An Old Formula May Overstate U.S. Oil Supplies
Jan Arps is the most influential oilman you’ve never heard of. In 1945, Arps, then a 33-year-old petroleum engineer for British-American Oil Producing Co., published a formula to predict how much crude a well will produce and when it will run dry. The Arps method has become one of the most widely used measures in the industry. Companies rely on it to gauge the profitability of drilling, secure loans, and report reserves to regulators. When Representative Ed Royce (R-Calif.) said at a March 26 hearing that the U.S. should start exporting its oil to undermine Russian influence, his forecast of “increasing U.S. energy production” could be traced back to Arps.
The problem is the Arps equation has been twisted to apply to shale technology, which didn’t exist when Arps died in 1976. John Lee, a University of Houston engineering professor and an authority on reserves, says billions of barrels of untapped shale oil are counted by companies relying on limited drilling history and tweaks to Arps’s formula that exaggerate future production. “Things could turn out more pessimistic than people project,” says Lee. “The long-term production of some of those oil-rich wells may be overstated.”
Lee’s criticisms have opened a rift in the industry about how to measure the stores of oil trapped within rock formations thousands of feet below the earth’s surface. In a newsletter published this year by Ryder Scott, which helps drillers calculate reserves, Lee called for an industry conference to address what he says are inconsistent approaches. The Arps method is particularly open to abuse, he says.
U.S. oil production has increased 40 percent since the end of 2011 as drillers target layers of oil-bearing rock such as the Bakken shale in North Dakota, the Eagle Ford in Texas, and the Mississippi Lime in Kansas and Oklahoma, according to the Energy Information Administration. The U.S. is on track to become the world’s largest oil producer by 2015, says the Paris-based International Energy Agency. A report from consultants Wood Mackenzie says that by 2020 the Bakken’s output will be 1.7 million barrels a day, up from 1.1 million now.
Rising reserve estimates give the U.S. a false sense of security, says Tad Patzek, chairman of the department of petroleum and geosystems engineering at the University of Texas at Austin. “We have deceived ourselves into thinking that since we have an infinite resource, we don’t need to worry,” he says. “We are stumbling like blind people into a future which is not as pretty as we think.”
The Arps formula is only as good as the data a company puts into it, Patzek says. Estimates can be inflated when Arps relies on limited drilling history for data or on a few high-performing wells to predict performance across a wide swath of acreage. Forecasts can also be skewed higher by assuming slower production declines than Arps observed.
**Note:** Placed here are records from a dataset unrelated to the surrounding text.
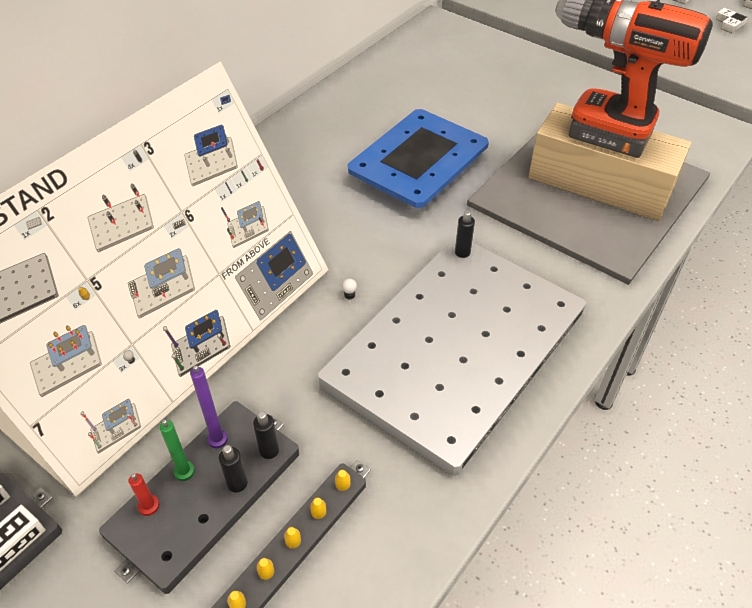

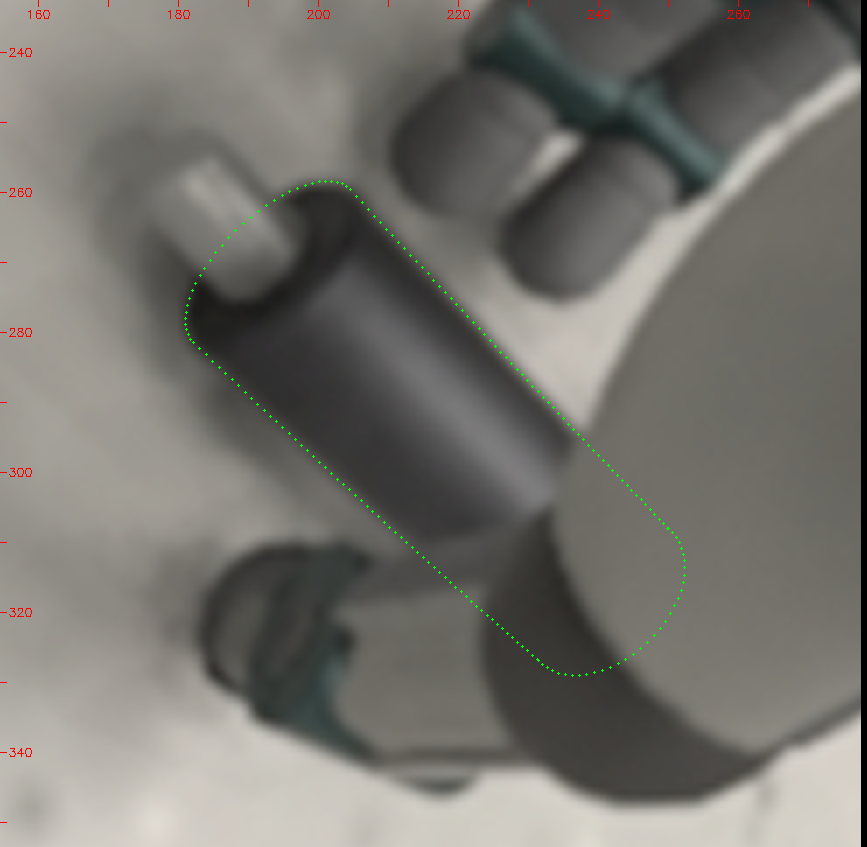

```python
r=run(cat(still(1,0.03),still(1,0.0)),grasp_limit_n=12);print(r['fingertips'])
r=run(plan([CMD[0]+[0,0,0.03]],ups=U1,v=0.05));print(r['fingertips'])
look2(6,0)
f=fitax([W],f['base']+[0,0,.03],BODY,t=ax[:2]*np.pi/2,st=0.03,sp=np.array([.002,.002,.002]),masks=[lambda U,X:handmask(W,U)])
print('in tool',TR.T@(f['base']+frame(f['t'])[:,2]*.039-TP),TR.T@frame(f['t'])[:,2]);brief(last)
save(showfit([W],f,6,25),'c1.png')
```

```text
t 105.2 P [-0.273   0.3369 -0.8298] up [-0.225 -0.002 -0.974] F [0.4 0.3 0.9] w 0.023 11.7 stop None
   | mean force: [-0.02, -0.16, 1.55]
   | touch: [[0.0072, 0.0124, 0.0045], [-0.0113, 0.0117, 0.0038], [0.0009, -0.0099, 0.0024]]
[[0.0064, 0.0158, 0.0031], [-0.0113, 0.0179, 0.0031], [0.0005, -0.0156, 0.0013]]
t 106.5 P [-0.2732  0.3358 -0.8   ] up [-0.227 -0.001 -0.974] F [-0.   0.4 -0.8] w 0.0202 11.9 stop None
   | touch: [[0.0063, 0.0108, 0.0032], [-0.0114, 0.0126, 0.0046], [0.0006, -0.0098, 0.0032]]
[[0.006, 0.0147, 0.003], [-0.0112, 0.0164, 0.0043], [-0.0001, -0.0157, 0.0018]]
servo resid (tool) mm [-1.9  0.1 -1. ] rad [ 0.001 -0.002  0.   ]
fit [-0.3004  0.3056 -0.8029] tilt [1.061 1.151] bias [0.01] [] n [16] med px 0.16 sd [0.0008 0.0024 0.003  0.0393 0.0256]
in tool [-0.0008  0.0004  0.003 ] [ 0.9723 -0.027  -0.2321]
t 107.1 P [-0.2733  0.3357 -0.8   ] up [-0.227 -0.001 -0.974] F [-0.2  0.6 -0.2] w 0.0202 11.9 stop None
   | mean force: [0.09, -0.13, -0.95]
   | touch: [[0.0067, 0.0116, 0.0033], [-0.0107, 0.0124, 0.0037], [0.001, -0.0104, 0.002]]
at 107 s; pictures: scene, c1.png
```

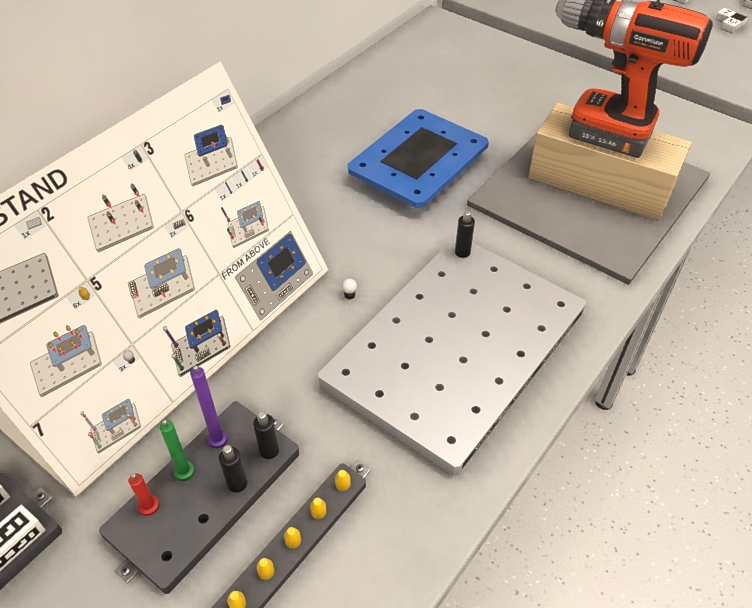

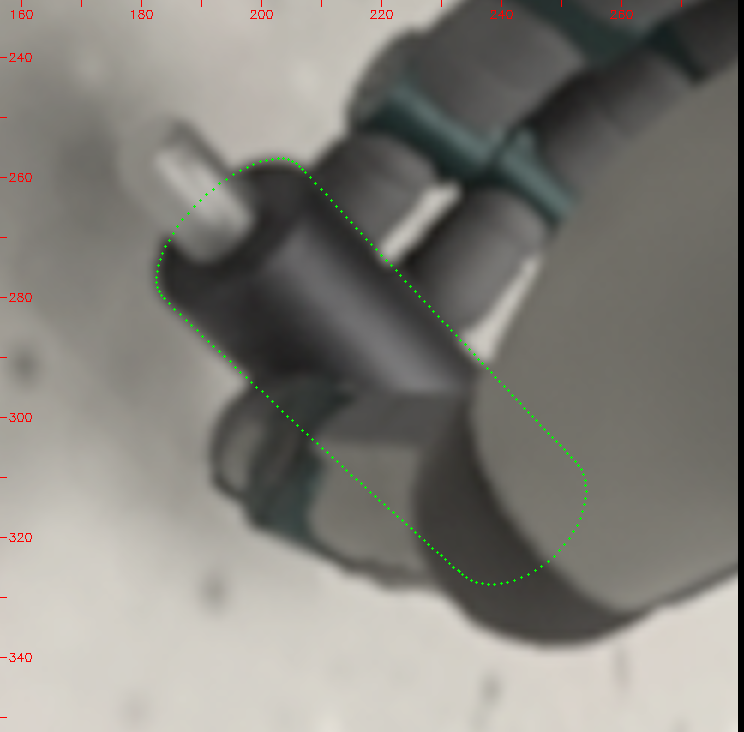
In November 2012, SandRidge Energy cut its reserve predictions to the equivalent of 422,000 barrels per well from 456,000 barrels. Five months later, the estimate was cut again, to 369,000 barrels, company records show. SandRidge has since made a small adjustment upward to 380,000 barrels. The early forecasts were based on a small number of high-performing wells, which led the company to overestimate performance for its other acreage, says Duane Grubert, SandRidge’s executive vice president for investor relations and strategy. The company now has more than 1,100 wells and has improved its drilling. It is confident that current estimates are reliable. “Nobody knew that until we actually ground-truthed the field by drilling it,” Grubert says. “What we came up with was, hmm, that initial estimate was a little high.”
SM Energy of Denver suffered a similar setback this year when its wells in the Eagle Ford shale in Texas fell short of forecasts. The company on Feb. 18 cut its prediction in one area to the equivalent of 475,000 barrels per well from 602,000. Estimating future production from early data is a challenge, says Brent Collins, a company spokesman. “This is especially true when you are trying to estimate an average from a limited number of wells.” Both SandRidge and SM Energy use variations of the Arps method, company records show.
Tapping shale formations differs from the drilling in Arps’s day, says Dean Rietz, an executive vice president in charge of reservoir simulation at Ryder Scott. In 1945, oil production meant drilling straight down to hit pockets of oil and gas that had become trapped after migrating upward from deep layers of rock. Today’s drilling targets those deep layers, boring through thousands of feet of the earth’s crust, then turning sideways to chew for a mile or more through layers harder and less porous than a granite countertop. The rock is shattered by a jet of water, sand, and chemicals to create a network of small cracks to allow the oil and gas to escape. These fractured wells seem to follow a different decline trajectory than the wells Arps studied, says Lee.
Some in the industry defend Arps. “As far as Arps being old, the wheel was invented a long time ago, but it still comes in handy,” says Scott Wilson, senior vice president at Ryder Scott. Others are working to replace the Arps calculation. Researchers are testing new formulas with names worthy of an indie band: Stretched Exponential, which Lee helped develop; the Duong Method, devised by Anh Duong, principal reservoir engineer for ConocoPhillips; and Simple Scaling Theory, which the University of Texas’s Patzek worked on. Rietz has made a computer model that simulates oil production. “Come back to me in 10 years, and I’ll tell you how reliable it was,” he says.